- Born: Warsaw, Poland
- Citizenship: Poland
- Occupation(s): Director, Screenwriter
- Known for: Oscar Nominated The Dress for Best Live Action Short Film for the 94th Academy Awards.

= Tadeusz Lysiak =

Polish filmmaker

Tadeusz Łysiak (born in 1993) is a Polish filmmaker. He is mostly known for The Dress, his graduation short film from the Warsaw Film School, for which he received a nomination for the Academy Award for Best Live Action Short Film at the 94th Academy Awards.

== Life and career ==

He was born in 1993 and he is the son of screenwriter Tomasz Łysiak and grandson of writer Waldemar Łysiak. He graduated in Cultural Studies at the University of Warsaw and studied directing at the Warsaw Film School.

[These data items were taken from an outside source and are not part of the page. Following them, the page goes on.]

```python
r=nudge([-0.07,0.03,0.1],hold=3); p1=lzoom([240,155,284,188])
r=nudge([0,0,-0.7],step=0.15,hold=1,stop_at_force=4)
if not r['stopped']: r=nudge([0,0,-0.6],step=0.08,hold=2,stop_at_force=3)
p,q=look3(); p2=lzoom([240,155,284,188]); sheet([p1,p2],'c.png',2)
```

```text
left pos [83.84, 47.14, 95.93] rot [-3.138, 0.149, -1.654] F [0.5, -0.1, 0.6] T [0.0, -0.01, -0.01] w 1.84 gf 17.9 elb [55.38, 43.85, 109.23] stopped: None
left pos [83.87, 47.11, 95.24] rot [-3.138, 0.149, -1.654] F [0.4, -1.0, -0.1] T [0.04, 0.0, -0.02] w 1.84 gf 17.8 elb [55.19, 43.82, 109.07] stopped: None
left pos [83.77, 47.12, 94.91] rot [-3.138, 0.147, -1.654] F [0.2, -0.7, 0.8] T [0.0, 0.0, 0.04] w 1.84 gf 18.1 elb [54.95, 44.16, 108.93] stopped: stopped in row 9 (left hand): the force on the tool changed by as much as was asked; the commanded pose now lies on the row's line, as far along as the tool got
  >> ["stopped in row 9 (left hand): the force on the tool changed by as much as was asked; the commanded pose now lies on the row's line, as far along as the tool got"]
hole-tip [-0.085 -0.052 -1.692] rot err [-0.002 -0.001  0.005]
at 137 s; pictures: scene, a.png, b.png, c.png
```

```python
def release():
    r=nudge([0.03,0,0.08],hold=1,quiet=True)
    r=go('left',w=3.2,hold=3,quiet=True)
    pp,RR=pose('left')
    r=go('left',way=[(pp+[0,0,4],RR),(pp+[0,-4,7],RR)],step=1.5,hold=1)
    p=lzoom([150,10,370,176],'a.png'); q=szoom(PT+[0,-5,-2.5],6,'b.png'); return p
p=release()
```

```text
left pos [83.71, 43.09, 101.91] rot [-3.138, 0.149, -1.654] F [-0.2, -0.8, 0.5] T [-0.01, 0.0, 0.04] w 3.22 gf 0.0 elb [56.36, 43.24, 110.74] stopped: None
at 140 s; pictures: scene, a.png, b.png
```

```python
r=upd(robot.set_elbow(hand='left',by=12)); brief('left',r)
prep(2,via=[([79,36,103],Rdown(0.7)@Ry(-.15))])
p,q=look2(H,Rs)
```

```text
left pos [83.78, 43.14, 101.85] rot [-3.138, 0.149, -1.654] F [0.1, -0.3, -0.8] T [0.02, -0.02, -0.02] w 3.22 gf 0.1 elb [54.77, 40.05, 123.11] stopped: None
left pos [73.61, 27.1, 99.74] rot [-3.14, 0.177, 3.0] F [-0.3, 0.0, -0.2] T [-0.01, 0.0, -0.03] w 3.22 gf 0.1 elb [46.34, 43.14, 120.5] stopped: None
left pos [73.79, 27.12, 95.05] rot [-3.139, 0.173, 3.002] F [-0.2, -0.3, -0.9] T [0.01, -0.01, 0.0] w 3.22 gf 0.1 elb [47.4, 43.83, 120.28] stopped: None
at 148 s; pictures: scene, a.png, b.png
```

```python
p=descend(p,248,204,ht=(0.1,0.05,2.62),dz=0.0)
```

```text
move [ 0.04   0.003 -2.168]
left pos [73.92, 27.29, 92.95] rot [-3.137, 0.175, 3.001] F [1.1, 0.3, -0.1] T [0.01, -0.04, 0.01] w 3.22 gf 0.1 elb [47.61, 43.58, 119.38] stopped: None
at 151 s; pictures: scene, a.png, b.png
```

Tadeusz is currently working on his first long feature Obsession (working title), a psychological thriller set in Poland.

== Filmography ==

- The mirror (2017) – writer, director.
- Techno (2017) – writer, director.
- 1920, The Miracle of the Vistula (2020) – director.
- Masha (2020) – second unit director.
- The Dress (2020) – writer, director.

== Recognition ==
His short filmThe Dress has been nominated for the Academy Award for Best Live Action Short Film for the 94th Academy Awards.